NEŞAT GÜNDOĞDU / ANKARA
Kültür ve Turizm Bakanı Prof. Dr. Numan Kurtulmuş, Türkiye'den yurtdışına kaçırılan iki tarihi eserin Türkiye'ye geri getirilmesi sonrası eserlerin yeni mekanındaki açılışını yaptı. Anadolu Medeniyetler Müzesi'nde yapılan törenle sergilenmeye başlayan eserler Türkiye'nin kültür ve turizmine büyük katkı sağlayacak. Geri getirilen bu eserler gibi Anadolu'dan yurt dışını kaçırılan eserlerin birçok gelişmiş ülkelerdeki koca koca müzelerde sergilendiğini söyleyen Kurtulmuş, gelen bu iki eserle birlikte getirilmesine çalışılan 55 tarihi eser kaldığını açıkladı. Kurtulmuş, tarihi eser kaçakçılığına ve oluşan mafyatik yapılara Avrupalıların bu eserleri alarak destek verdiklerini belirterek, "Taş yerinde ağırdır, tarihi eserlerinde kendi coğrafyalarında ağırlıkları vardır" dedi.

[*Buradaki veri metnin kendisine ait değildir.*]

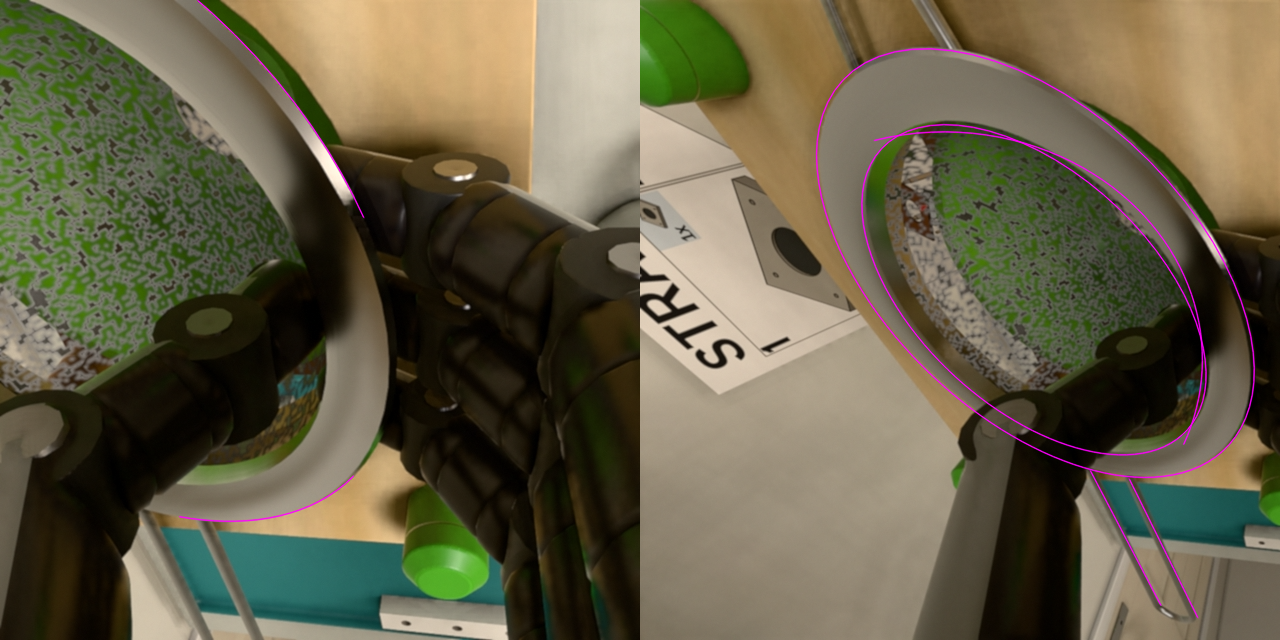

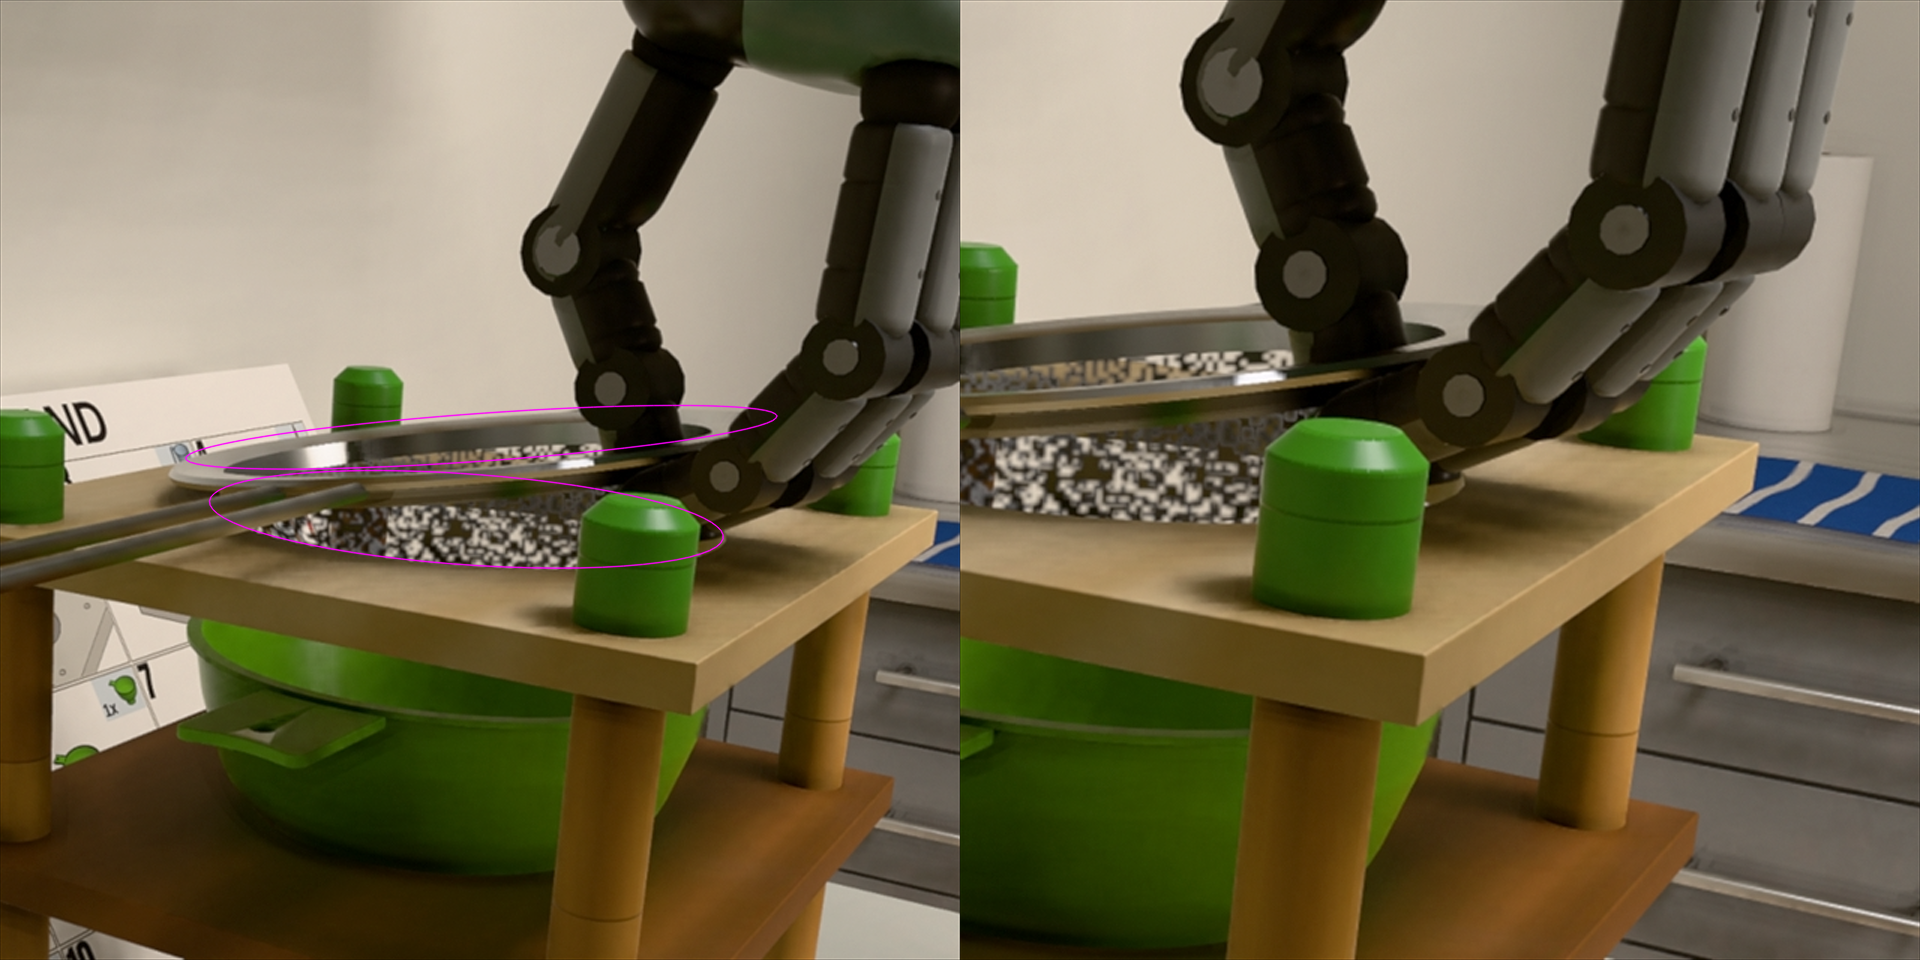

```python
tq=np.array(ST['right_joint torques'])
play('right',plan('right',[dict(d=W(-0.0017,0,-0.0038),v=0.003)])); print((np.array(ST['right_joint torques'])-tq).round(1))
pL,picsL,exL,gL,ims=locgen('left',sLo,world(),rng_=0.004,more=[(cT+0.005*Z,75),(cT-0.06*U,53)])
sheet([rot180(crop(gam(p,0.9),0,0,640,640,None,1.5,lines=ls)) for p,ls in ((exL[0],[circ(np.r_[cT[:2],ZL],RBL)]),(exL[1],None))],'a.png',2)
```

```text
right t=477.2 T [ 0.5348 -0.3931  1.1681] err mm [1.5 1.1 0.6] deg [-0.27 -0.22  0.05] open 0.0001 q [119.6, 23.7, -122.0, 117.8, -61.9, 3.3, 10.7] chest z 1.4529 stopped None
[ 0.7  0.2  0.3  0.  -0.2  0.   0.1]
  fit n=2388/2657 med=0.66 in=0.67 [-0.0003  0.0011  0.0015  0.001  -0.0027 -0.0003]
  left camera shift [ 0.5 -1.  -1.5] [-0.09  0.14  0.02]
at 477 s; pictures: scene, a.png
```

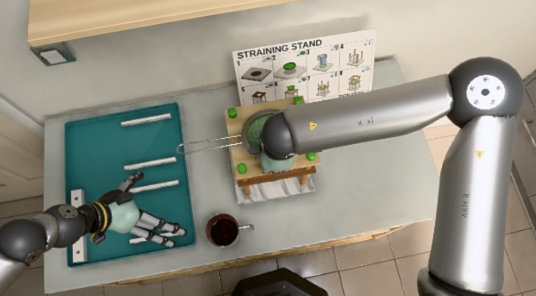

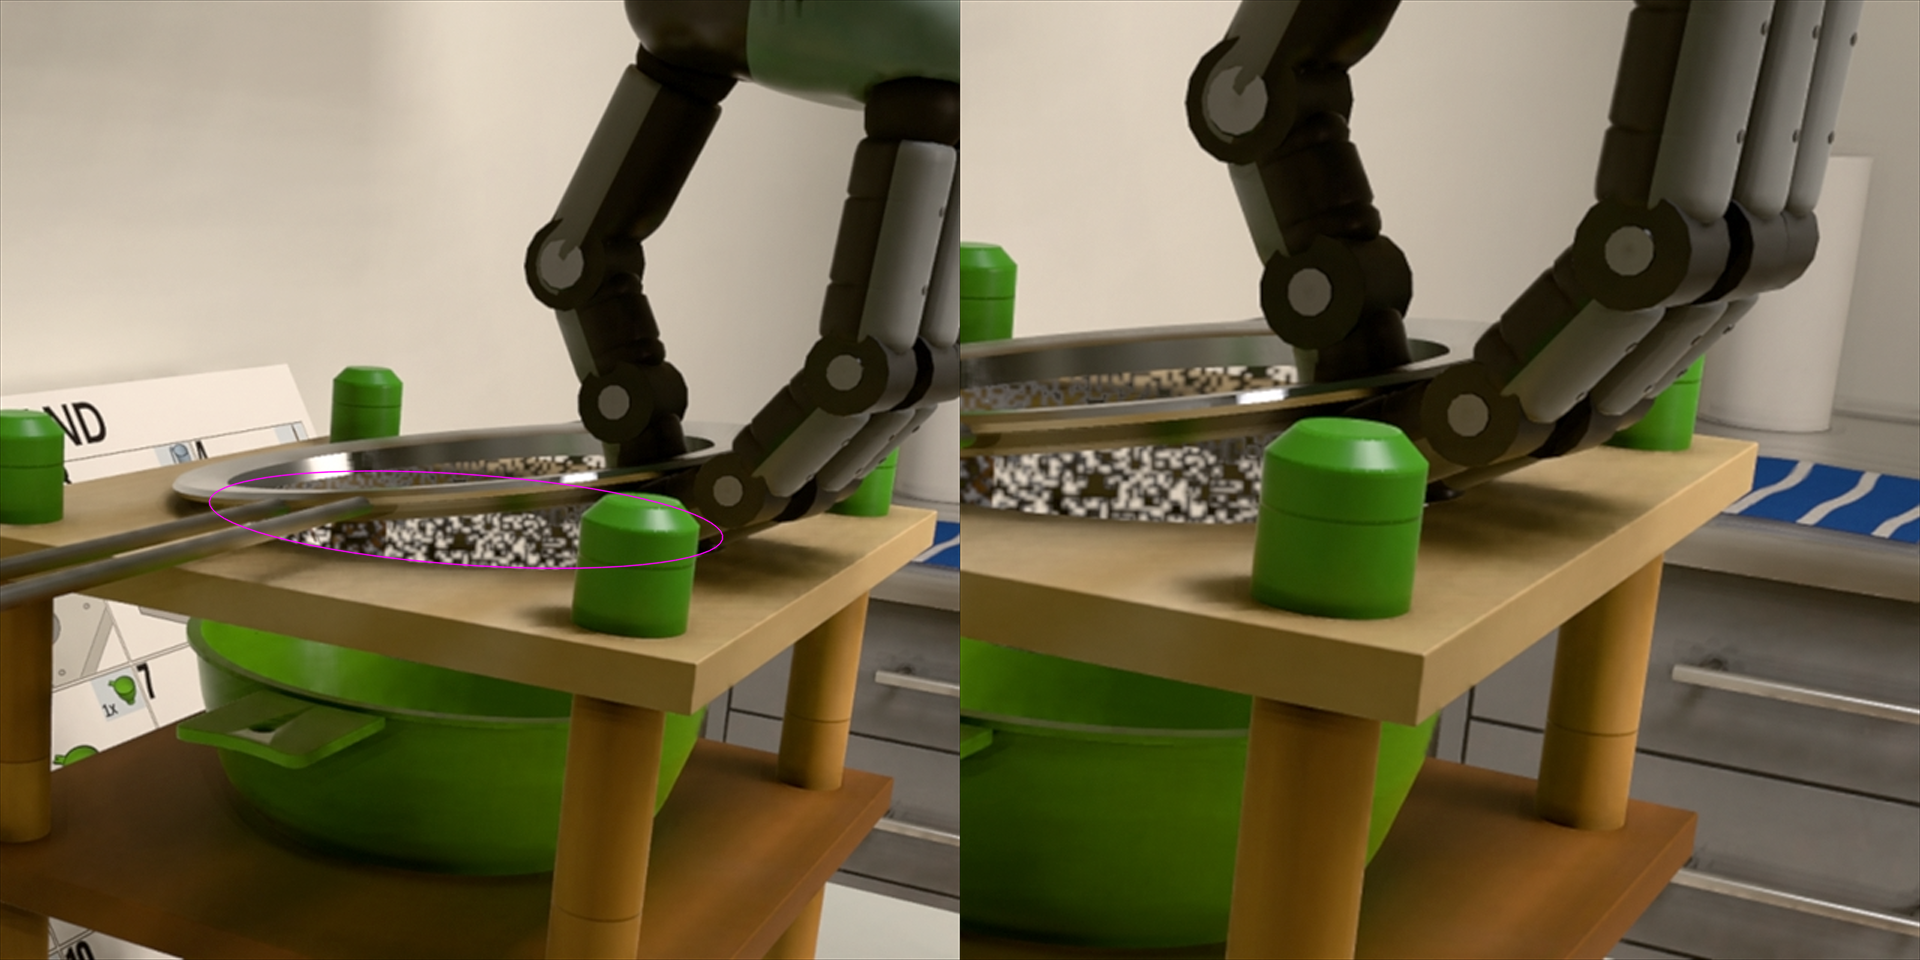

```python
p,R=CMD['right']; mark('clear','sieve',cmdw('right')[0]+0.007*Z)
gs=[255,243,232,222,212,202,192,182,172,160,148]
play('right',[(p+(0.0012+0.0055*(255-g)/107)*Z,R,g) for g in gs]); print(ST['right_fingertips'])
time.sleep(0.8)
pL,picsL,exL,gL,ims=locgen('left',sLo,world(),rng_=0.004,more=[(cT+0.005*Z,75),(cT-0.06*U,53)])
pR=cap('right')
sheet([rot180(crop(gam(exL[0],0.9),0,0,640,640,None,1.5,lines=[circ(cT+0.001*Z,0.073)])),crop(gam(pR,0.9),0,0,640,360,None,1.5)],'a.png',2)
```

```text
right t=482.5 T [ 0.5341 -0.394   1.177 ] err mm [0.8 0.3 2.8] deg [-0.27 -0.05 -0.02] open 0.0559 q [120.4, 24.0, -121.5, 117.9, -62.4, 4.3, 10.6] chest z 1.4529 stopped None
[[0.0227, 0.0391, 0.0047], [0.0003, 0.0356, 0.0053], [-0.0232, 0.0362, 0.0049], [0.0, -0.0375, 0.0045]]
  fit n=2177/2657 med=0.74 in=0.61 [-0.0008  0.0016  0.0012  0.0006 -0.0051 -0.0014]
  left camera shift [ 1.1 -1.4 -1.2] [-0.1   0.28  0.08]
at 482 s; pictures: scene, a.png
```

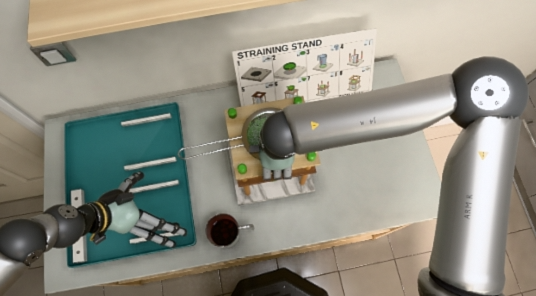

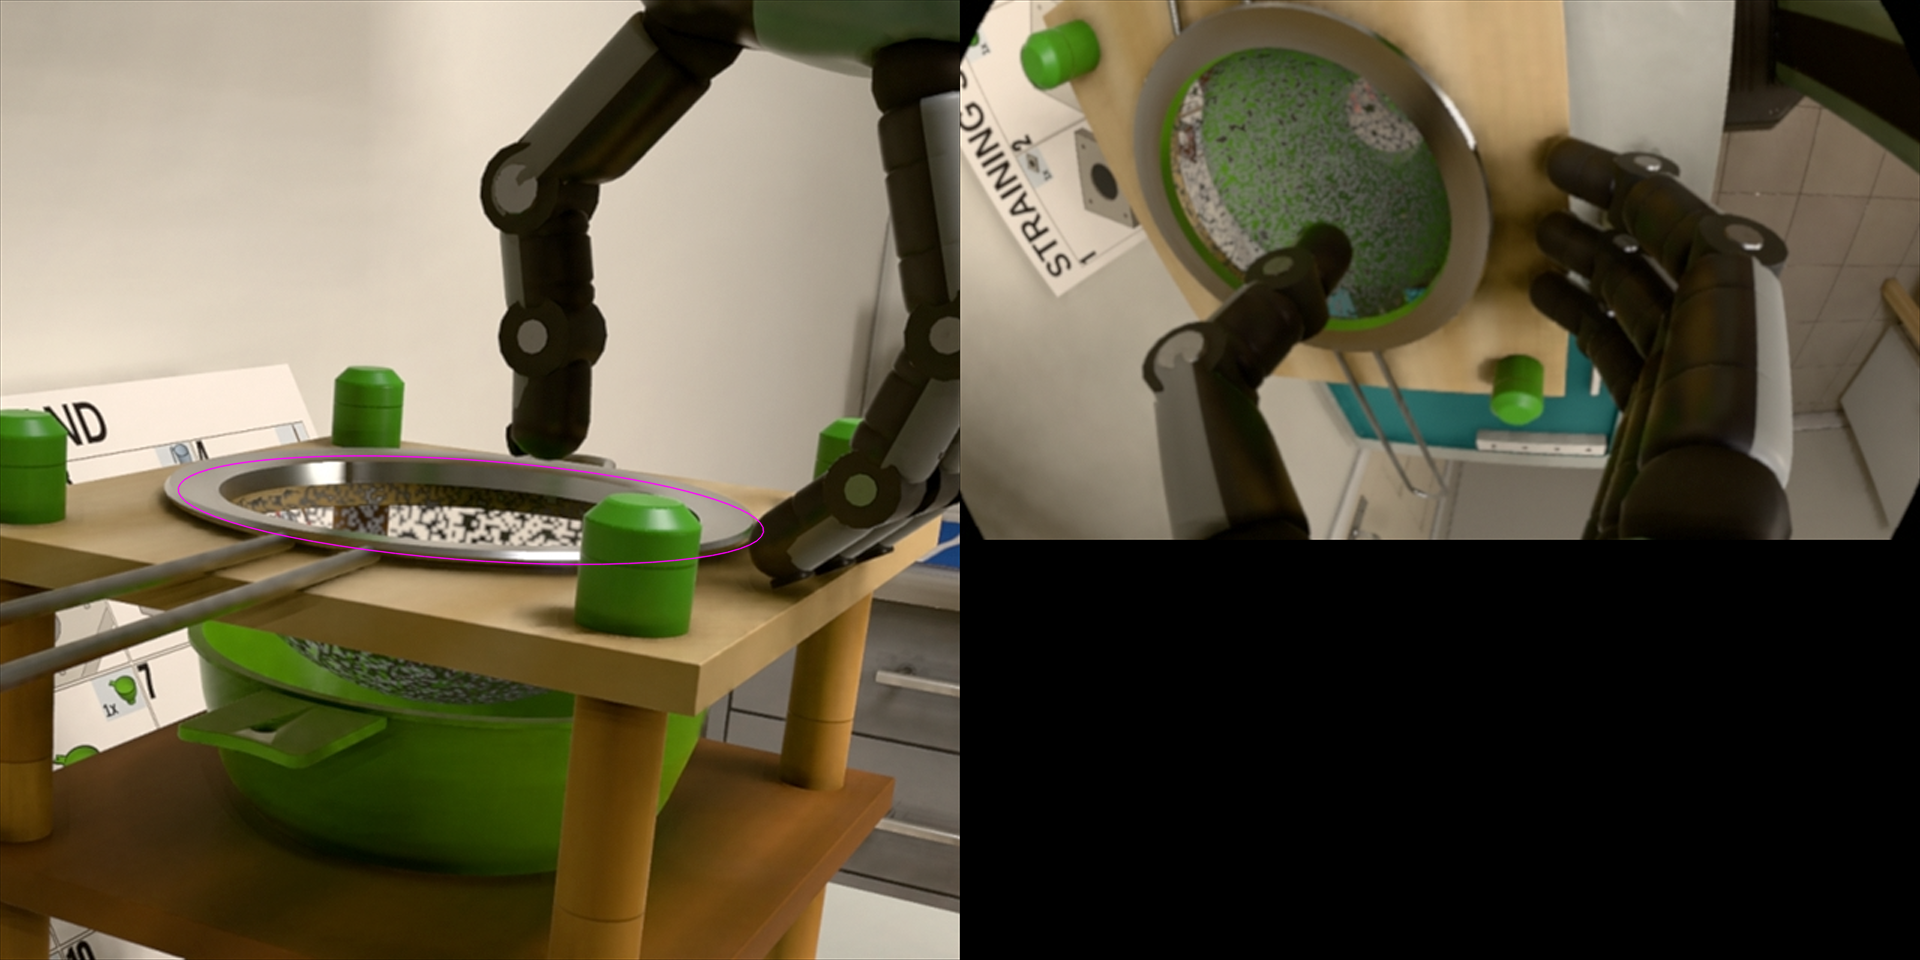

"Mafyatik Yapılara Prim Veriliyor"
Kurtulmuş, bu coğrafyada hem İslam döneminin hem de İslam öncesi dönemin eserleri mevcut olduğunu söyleyerek şöyle konuştu: "Anadolu'da büyük medeniyetlerin büyük ayak izlerine sahibiz. Dünyanın en büyük arşivi, dünyanın yaşayan en büyük kütüphanesiyiz. Ülkemizin bu özelliğinin daha fazla gün yüzüne çıkabilmesi için mücadele ediyoruz. Öteden beri var olan bazı mafyatik yapılar tarihi eserleri kaçırıyor daha sonra bu kaçırılan eserlerin sanat faaliyetlerinde, koca müzelerde sergilendiğini görüyoruz. Bu mafyatik yapılara prim verildiği için tarihi eserin kaçırılmasına devam ediliyor. Osmanlı döneminde bile bazı eserlerin kaçırıldığını ve büyük ülkelerin hemen hemen hepsinde sergilendiğini biliyoruz. Geri getirdiğimiz bu eserler ile eserlerimize sahip çıktığımızı ve bu gayrete sahip çıktığımız gösterdik. Hafiye gibi eserlerin peşine takılıyoruz. Herakles lahdinin açılışı çok önemliydi. Şimdi ise önemli eseri Türkiye'ye kazandırdık."
Türkiye'nin zaferi
Türkiye'nin tüm birikimini dünya ile paylaştığının altını çizen Kurtulmuş şunları kaydetti: "Bunlardan birisi Karya bölgesine ait olan Güneydoğu Anadolu'da 2400 yıl öncesine ait Altın Taç eseri İskoçya'daki mahkeme süreçleri ile geri alındı. Karya bölgesinde çok zengin birisine ait bir mezarda bırakılan bir hatıra eseri olduğu düşünülen Altın Taç'ın dünyada bir benzeri daha bulunmuyor. Bir diğer eser olan Bronz Dağ Keçicisi Heyelciği ise Erzurum'daki müzeden çalınmıştı. Dağ Keçisi Heykelciğinin MÖ 2000'li yıllara ait olduğu düşünülüyor. Onu da burada sergileyeceğiz. Dünya'da bugün kriminoloji ile ilgili birçok mesele var. Suç unsurları gibi çok önemli meselelerin yanı sıra uluslararası tarihi eser kaçakçılığı ile mücadelenin de bütün ülkelerin samimi bir işbirliğine ihtiyacı vardır. Ülkelerin samimi bir işbirliği olmazsa bunun önüne geçilemez. Suriye ve Irak'ın terör nedeniyle kaybolan canlar ve oluşan göçlerin yanı sıra bir de bunlar kadar önemli Şam'ın, Halep'in tarihi şaheserlerinin tahrip edilip kaçırılmasıdır. Bunlar birkaç sene sonra Avrupa'daki müzelerde sergilenecektir."